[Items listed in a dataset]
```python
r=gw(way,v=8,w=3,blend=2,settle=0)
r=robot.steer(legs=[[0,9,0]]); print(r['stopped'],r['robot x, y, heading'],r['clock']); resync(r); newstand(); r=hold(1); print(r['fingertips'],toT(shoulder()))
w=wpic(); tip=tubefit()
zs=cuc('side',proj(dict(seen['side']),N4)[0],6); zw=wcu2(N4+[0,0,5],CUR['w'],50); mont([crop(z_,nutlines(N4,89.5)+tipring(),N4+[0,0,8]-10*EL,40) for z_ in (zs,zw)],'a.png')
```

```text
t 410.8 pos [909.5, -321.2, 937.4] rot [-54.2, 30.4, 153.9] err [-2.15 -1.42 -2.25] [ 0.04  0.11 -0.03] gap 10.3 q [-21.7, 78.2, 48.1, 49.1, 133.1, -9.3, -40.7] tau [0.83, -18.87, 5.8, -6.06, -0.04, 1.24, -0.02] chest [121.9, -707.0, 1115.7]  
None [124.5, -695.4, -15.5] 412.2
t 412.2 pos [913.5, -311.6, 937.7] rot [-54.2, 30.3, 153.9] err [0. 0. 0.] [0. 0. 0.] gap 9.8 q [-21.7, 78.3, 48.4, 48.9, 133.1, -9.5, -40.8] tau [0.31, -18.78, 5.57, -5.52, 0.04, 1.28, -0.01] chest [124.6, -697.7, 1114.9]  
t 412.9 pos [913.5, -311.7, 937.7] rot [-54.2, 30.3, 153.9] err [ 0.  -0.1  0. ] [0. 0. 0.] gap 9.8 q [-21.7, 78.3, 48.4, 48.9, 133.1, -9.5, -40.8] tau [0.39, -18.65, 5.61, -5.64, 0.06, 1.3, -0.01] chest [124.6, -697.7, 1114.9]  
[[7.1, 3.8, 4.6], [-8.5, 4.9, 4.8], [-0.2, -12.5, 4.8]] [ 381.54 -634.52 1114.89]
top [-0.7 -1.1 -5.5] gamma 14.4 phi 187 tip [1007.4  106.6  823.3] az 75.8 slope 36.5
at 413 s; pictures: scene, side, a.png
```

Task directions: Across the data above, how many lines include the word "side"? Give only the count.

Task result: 2